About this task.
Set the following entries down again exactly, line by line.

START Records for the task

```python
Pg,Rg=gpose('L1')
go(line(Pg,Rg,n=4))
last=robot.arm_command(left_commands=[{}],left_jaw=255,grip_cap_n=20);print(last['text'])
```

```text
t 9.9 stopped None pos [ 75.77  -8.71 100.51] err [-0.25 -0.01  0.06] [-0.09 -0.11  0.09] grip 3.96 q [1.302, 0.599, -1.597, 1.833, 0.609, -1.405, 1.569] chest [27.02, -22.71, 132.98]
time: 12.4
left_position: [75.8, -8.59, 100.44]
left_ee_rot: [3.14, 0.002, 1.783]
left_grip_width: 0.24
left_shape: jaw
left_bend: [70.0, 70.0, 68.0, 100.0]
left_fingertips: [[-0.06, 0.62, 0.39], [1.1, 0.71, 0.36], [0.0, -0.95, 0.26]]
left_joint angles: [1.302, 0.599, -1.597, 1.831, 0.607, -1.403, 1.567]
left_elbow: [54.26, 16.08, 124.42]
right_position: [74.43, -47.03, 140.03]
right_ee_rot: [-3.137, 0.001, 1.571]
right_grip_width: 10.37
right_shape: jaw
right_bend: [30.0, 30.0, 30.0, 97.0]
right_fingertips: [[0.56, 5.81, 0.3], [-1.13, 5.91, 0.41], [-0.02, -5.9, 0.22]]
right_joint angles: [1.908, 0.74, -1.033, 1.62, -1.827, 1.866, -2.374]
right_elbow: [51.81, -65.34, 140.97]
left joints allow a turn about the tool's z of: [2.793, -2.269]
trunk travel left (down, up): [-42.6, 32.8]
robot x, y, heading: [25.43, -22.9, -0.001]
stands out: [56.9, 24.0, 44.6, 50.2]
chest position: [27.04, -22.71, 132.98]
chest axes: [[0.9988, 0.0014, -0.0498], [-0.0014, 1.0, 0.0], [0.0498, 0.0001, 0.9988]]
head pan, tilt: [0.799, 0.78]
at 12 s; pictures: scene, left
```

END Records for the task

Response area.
```python
Pg,Rg=gpose('L1')
go(line(Pg,Rg,n=4))
last=robot.arm_command(left_commands=[{}],left_jaw=255,grip_cap_n=20);print(last['text'])
```

```text
t 9.9 stopped None pos [ 75.77  -8.71 100.51] err [-0.25 -0.01  0.06] [-0.09 -0.11  0.09] grip 3.96 q [1.302, 0.599, -1.597, 1.833, 0.609, -1.405, 1.569] chest [27.02, -22.71, 132.98]
time: 12.4
left_position: [75.8, -8.59, 100.44]
left_ee_rot: [3.14, 0.002, 1.783]
left_grip_width: 0.24
left_shape: jaw
left_bend: [70.0, 70.0, 68.0, 100.0]
left_fingertips: [[-0.06, 0.62, 0.39], [1.1, 0.71, 0.36], [0.0, -0.95, 0.26]]
left_joint angles: [1.302, 0.599, -1.597, 1.831, 0.607, -1.403, 1.567]
left_elbow: [54.26, 16.08, 124.42]
right_position: [74.43, -47.03, 140.03]
right_ee_rot: [-3.137, 0.001, 1.571]
right_grip_width: 10.37
right_shape: jaw
right_bend: [30.0, 30.0, 30.0, 97.0]
right_fingertips: [[0.56, 5.81, 0.3], [-1.13, 5.91, 0.41], [-0.02, -5.9, 0.22]]
right_joint angles: [1.908, 0.74, -1.033, 1.62, -1.827, 1.866, -2.374]
right_elbow: [51.81, -65.34, 140.97]
left joints allow a turn about the tool's z of: [2.793, -2.269]
trunk travel left (down, up): [-42.6, 32.8]
robot x, y, heading: [25.43, -22.9, -0.001]
stands out: [56.9, 24.0, 44.6, 50.2]
chest position: [27.04, -22.71, 132.98]
chest axes: [[0.9988, 0.0014, -0.0498], [-0.0014, 1.0, 0.0], [0.0498, 0.0001, 0.9988]]
head pan, tilt: [0.799, 0.78]
at 12 s; pictures: scene, left
```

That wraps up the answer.